Temporary Address

Temporary Address

Monday, March 22, 2010

I’ve been looking for my sense of humor. I lost it shortly after 9/11. And I’m trying desperately to find it. Desperately. That’s the key word. You don’t find humor by searching desperately. Its like love. It sneaks up and grabs you when you least expect it, when you’re just wandering around doing hardly anything except being you. I’m writing fairy tales because I believe in magic. Not kid magic, but the corny kind - like love and faith and friendship - that transform desperation into Eden. And right now I’m in need of transformation.The story I’m about to embark on is a search for myself – the truest, finest, grandest and funniest myself that there is.

I wish for all of you that you find your truest, finest, grandest, funniest selves… and maybe you already have.





February's story



Back in Yankton

Max and Savannah were married in a gully just outside of Yankton, South Dakota, and they spent their honeymoon visiting the corn palace in Mitchel. Max and Savannah had seventeen hours for each other. After that, they had to be at work – he driving a bus, and she, waiting tables at the VFW. At his wedding, he wore denim trousers, suspenders, and a thick leather jacket; she wore gold hoops dangling in her ears, and a sarong around her waist standing in for a skirt.

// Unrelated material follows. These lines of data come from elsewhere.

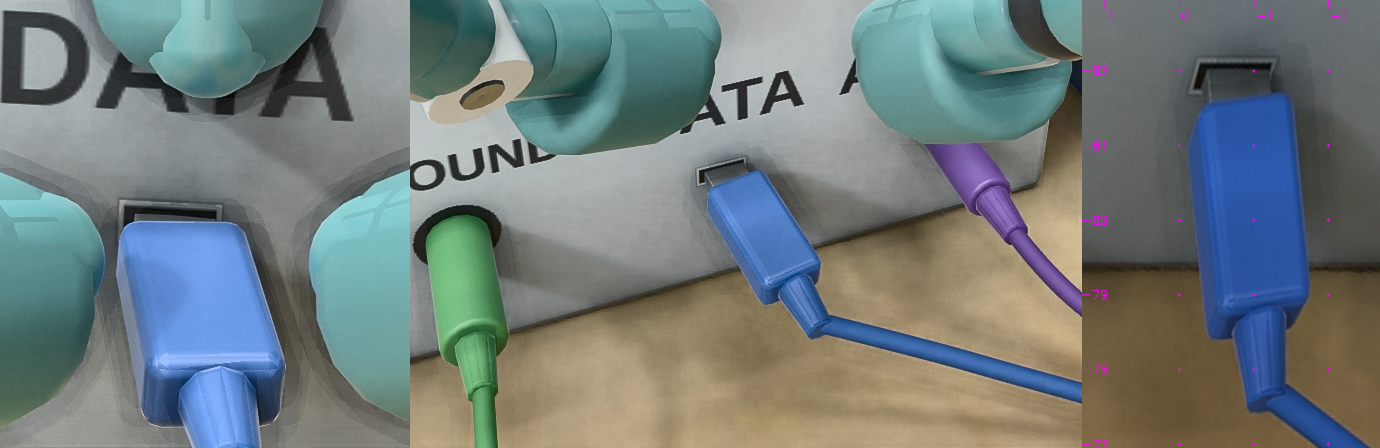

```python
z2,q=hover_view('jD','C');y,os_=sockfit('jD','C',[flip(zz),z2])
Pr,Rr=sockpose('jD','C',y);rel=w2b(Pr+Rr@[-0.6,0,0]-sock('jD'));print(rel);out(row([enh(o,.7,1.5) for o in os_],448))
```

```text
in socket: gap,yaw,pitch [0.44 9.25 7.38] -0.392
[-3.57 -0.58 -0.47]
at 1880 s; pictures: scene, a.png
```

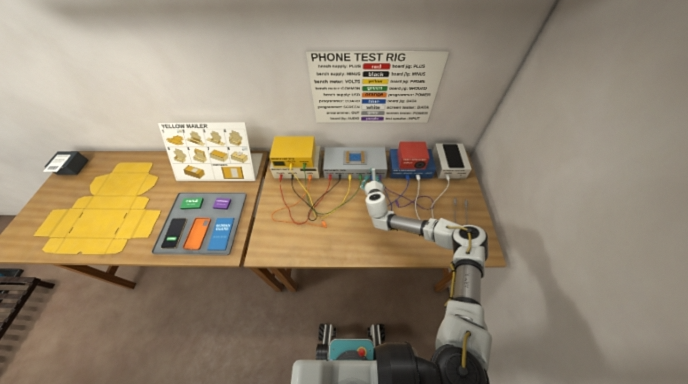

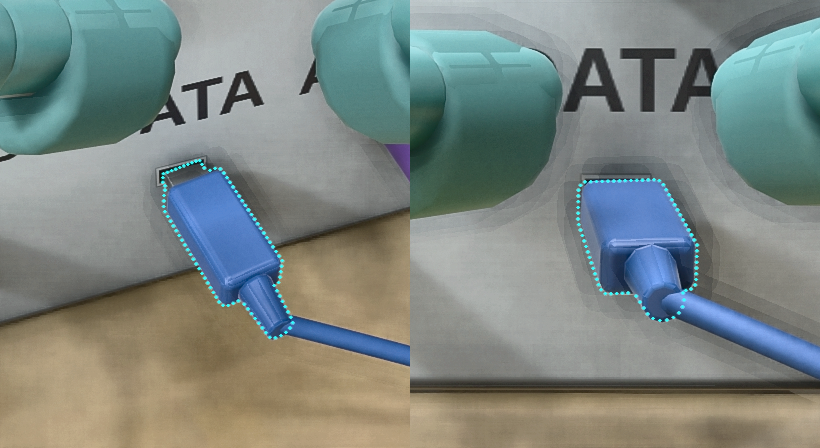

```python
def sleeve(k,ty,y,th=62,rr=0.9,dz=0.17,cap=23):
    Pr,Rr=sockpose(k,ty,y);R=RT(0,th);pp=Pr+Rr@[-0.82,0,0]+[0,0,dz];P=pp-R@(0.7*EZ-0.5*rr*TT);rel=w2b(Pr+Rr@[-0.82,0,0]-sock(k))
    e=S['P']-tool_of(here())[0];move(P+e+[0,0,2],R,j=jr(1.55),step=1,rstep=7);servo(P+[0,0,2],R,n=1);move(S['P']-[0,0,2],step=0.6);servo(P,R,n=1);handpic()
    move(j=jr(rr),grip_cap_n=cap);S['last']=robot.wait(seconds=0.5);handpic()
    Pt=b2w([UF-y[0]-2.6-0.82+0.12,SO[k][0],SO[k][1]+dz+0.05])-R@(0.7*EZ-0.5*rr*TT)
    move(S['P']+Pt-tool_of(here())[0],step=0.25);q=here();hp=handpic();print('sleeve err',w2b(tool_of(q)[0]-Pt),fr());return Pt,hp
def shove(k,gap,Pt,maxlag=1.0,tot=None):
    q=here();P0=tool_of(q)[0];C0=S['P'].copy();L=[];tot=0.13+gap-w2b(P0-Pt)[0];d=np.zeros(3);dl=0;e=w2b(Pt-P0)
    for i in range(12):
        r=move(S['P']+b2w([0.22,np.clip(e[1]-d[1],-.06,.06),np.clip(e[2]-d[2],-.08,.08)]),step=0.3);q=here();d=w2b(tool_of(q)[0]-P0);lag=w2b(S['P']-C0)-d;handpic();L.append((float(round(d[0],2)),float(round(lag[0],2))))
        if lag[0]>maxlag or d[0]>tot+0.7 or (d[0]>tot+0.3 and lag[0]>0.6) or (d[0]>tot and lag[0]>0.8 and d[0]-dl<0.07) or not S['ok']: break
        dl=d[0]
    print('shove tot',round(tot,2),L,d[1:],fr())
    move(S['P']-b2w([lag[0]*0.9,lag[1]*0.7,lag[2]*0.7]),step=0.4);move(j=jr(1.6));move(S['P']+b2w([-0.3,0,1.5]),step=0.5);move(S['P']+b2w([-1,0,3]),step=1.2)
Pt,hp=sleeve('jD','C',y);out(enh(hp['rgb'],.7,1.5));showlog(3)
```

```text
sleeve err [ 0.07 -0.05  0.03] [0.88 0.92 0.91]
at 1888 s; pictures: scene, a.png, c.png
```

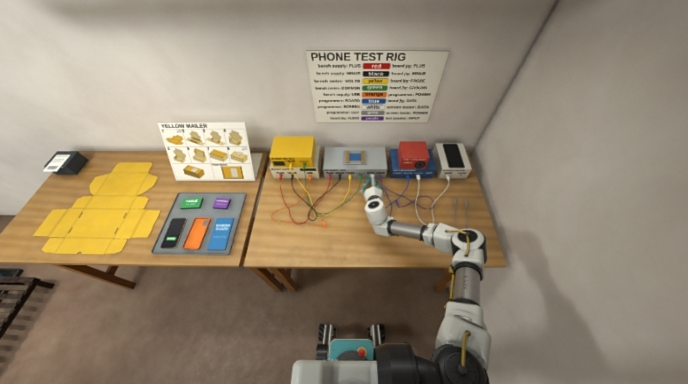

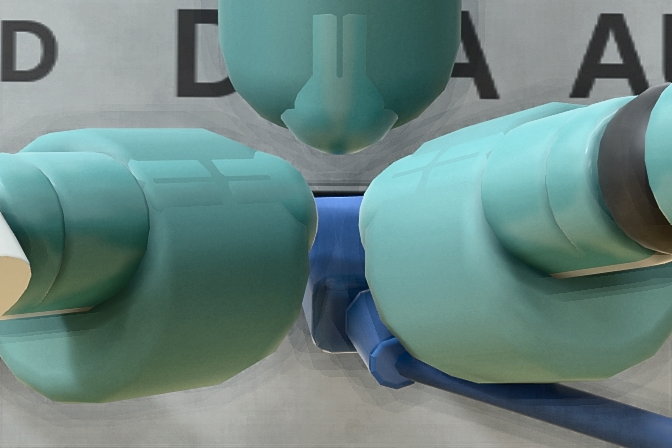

“I love you,” Savannah told him, “and I promise I’ll always be beside you - no matter what. I offer you this present as a token of my love.” The present was an afghan which she had designed and crocheted – a lap robe for the cold Dakota winter. A flock of cranes flew before an orange sunset, all against an intricately woven pattern of crosshatches and crochet work.

“And every time I sing, know that it’s my way of showing how much I love you.” She was always singing – anything and everything. “Amazing Grace, “Louie, Louie,” La Boheme.”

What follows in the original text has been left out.